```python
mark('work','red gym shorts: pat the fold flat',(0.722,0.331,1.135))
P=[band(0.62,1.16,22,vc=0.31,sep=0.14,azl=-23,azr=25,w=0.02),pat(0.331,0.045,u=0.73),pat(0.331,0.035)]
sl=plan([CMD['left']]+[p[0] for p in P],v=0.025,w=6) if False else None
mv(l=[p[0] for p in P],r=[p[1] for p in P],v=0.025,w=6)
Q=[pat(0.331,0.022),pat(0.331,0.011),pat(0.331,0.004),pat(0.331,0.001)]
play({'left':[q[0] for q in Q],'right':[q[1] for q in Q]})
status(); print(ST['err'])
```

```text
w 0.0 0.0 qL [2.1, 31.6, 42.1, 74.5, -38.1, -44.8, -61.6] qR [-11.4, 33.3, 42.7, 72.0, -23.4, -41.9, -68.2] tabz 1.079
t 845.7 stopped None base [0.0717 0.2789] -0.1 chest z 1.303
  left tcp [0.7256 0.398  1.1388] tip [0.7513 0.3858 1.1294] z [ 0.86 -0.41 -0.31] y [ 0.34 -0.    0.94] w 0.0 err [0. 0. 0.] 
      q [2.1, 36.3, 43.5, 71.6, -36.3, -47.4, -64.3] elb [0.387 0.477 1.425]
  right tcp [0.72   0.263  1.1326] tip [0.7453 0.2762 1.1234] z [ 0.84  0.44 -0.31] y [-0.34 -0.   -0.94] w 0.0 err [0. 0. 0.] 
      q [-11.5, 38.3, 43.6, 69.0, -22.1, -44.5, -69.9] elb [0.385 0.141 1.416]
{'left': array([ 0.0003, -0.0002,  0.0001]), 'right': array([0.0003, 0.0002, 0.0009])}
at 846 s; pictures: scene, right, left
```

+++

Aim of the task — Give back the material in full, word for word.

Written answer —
```python
mark('work','red gym shorts: pat the fold flat',(0.722,0.331,1.135))
P=[band(0.62,1.16,22,vc=0.31,sep=0.14,azl=-23,azr=25,w=0.02),pat(0.331,0.045,u=0.73),pat(0.331,0.035)]
sl=plan([CMD['left']]+[p[0] for p in P],v=0.025,w=6) if False else None
mv(l=[p[0] for p in P],r=[p[1] for p in P],v=0.025,w=6)
Q=[pat(0.331,0.022),pat(0.331,0.011),pat(0.331,0.004),pat(0.331,0.001)]
play({'left':[q[0] for q in Q],'right':[q[1] for q in Q]})
status(); print(ST['err'])
```

```text
w 0.0 0.0 qL [2.1, 31.6, 42.1, 74.5, -38.1, -44.8, -61.6] qR [-11.4, 33.3, 42.7, 72.0, -23.4, -41.9, -68.2] tabz 1.079
t 845.7 stopped None base [0.0717 0.2789] -0.1 chest z 1.303
  left tcp [0.7256 0.398  1.1388] tip [0.7513 0.3858 1.1294] z [ 0.86 -0.41 -0.31] y [ 0.34 -0.    0.94] w 0.0 err [0. 0. 0.] 
      q [2.1, 36.3, 43.5, 71.6, -36.3, -47.4, -64.3] elb [0.387 0.477 1.425]
  right tcp [0.72   0.263  1.1326] tip [0.7453 0.2762 1.1234] z [ 0.84  0.44 -0.31] y [-0.34 -0.   -0.94] w 0.0 err [0. 0. 0.] 
      q [-11.5, 38.3, 43.6, 69.0, -22.1, -44.5, -69.9] elb [0.385 0.141 1.416]
{'left': array([ 0.0003, -0.0002,  0.0001]), 'right': array([0.0003, 0.0002, 0.0009])}
at 846 s; pictures: scene, right, left
```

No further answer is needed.